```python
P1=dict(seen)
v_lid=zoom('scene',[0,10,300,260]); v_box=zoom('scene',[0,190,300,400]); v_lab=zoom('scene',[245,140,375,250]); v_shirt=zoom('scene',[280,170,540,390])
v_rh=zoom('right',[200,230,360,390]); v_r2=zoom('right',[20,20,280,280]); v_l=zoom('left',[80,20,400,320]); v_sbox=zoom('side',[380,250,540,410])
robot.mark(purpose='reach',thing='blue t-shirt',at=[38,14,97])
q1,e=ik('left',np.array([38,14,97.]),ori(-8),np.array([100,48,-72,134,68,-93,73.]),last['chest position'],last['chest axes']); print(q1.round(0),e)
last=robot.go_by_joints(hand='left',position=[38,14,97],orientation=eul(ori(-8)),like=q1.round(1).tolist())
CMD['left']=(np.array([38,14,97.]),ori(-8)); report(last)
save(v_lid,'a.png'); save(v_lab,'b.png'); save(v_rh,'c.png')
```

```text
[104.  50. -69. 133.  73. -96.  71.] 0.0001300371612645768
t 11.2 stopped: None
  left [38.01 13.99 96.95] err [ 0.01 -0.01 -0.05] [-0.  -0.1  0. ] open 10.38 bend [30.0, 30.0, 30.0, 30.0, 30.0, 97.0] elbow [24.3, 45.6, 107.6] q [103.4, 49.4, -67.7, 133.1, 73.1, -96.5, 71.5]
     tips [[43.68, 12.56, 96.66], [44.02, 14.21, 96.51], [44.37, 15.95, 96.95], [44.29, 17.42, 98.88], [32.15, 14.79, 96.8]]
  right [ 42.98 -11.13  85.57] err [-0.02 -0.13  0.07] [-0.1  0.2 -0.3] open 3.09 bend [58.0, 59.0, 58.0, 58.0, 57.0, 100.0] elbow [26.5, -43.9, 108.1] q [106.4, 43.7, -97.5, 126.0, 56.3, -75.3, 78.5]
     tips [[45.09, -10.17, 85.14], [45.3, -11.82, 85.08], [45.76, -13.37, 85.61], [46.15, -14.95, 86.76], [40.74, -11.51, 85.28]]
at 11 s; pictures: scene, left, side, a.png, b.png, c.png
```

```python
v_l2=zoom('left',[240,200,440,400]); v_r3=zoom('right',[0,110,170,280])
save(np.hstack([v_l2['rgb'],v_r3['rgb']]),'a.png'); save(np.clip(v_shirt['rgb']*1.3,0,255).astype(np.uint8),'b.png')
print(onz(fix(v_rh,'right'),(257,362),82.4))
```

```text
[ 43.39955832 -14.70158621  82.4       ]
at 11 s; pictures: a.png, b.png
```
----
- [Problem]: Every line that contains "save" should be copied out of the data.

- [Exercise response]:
save(v_lid,'a.png'); save(v_lab,'b.png'); save(v_rh,'c.png')
save(np.hstack([v_l2['rgb'],v_r3['rgb']]),'a.png'); save(np.clip(v_shirt['rgb']*1.3,0,255).astype(np.uint8),'b.png')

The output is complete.